How great would it be if we could be in two different places at the same time? If there was a time/space loophole that allowed you to be at work and stay on top of all the projects and tasks you need to get done, while at the same time another part of you got to be somewhere else, learning and exploring and growing, and hanging out with friends?

If I had the ability to be in two different places at the same time, one of me could still be in my office all of next week focused on one of the half-dozen major projects that have to get done; my other self would be flying to Milwaukee to learn and hang out with some of my favorite humans at the HighEdWeb Annual Conference.

I seem to long for a clone of myself like this every couple of years, those in-between years when the budget isn’t available for me to attend major conferences and I can only participate from afar by watching the back channels on Twitter and catching up on presentation slides after the conference is over.
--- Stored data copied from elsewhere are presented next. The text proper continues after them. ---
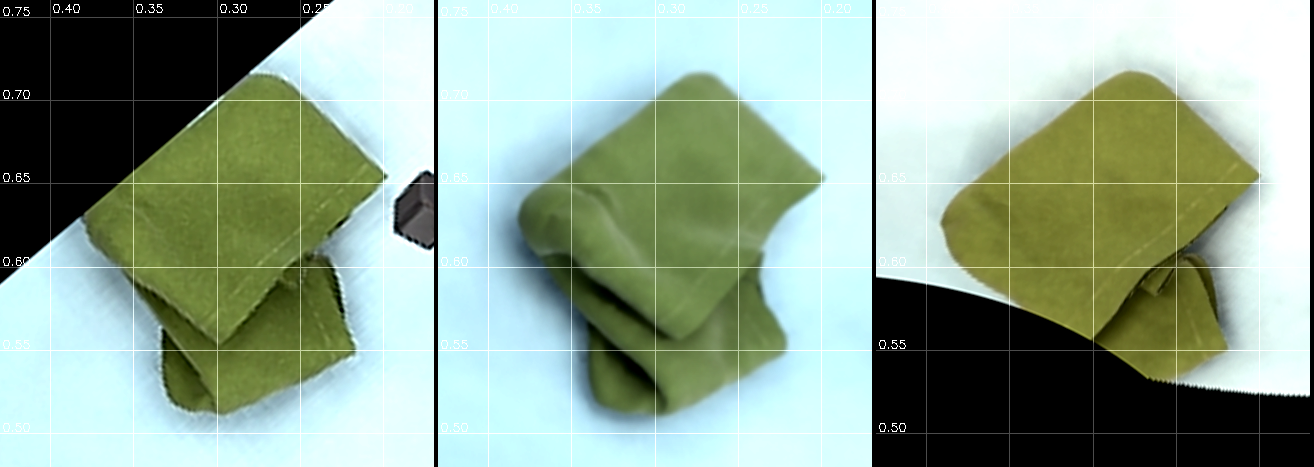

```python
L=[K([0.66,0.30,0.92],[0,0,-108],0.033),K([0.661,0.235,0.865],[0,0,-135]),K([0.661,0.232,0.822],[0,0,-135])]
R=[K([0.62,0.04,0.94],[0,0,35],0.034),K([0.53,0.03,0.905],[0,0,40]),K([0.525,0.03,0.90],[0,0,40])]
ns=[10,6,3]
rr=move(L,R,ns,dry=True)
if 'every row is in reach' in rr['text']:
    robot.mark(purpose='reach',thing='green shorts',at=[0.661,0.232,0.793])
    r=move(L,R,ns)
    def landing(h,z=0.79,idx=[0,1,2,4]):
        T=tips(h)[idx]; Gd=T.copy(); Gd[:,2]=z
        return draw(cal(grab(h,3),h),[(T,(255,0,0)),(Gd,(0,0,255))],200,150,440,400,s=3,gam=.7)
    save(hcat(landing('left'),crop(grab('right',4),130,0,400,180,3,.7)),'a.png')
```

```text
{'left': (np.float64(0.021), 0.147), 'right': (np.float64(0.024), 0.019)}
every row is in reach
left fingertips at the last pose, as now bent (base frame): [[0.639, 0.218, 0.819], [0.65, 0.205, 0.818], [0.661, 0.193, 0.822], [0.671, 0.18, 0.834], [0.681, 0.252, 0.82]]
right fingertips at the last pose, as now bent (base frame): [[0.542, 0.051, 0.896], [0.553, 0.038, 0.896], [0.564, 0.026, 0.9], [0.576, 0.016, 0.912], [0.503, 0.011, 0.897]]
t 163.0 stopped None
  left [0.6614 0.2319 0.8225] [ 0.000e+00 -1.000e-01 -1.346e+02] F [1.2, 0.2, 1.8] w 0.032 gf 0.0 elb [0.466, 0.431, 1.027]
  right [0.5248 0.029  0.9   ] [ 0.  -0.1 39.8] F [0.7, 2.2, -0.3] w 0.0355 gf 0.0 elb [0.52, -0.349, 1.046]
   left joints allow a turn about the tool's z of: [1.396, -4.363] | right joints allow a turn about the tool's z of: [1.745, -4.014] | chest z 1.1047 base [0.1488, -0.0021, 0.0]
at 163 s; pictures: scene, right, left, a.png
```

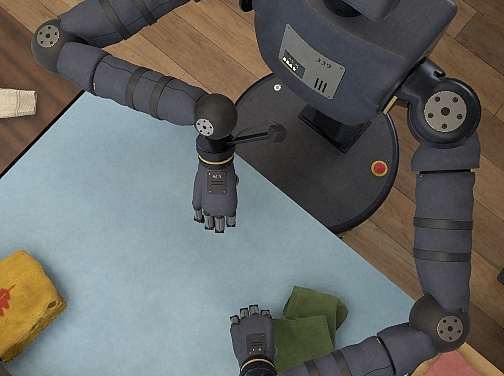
Which is still useful, and frankly it’s often the only option for hundreds of people who never get the time or budget to attend these events in person.

Part of the wonderful thing about conferences these days, especially those for and about people working in web and social media, is that they naturally bleed over into the virtual spaces where a hashtag like #heweb15 is all you need to catch up on what’s happening practically in real time (and good luck keeping up!)

But still, nothing beats actually being there and immersing yourself in the conference. I remember how energizing it feels to be able to focus on new ideas from presenters you may have never seen before, meeting people in real life you’ve only ever known online, absorbing the ideas and happy vibes of those around you.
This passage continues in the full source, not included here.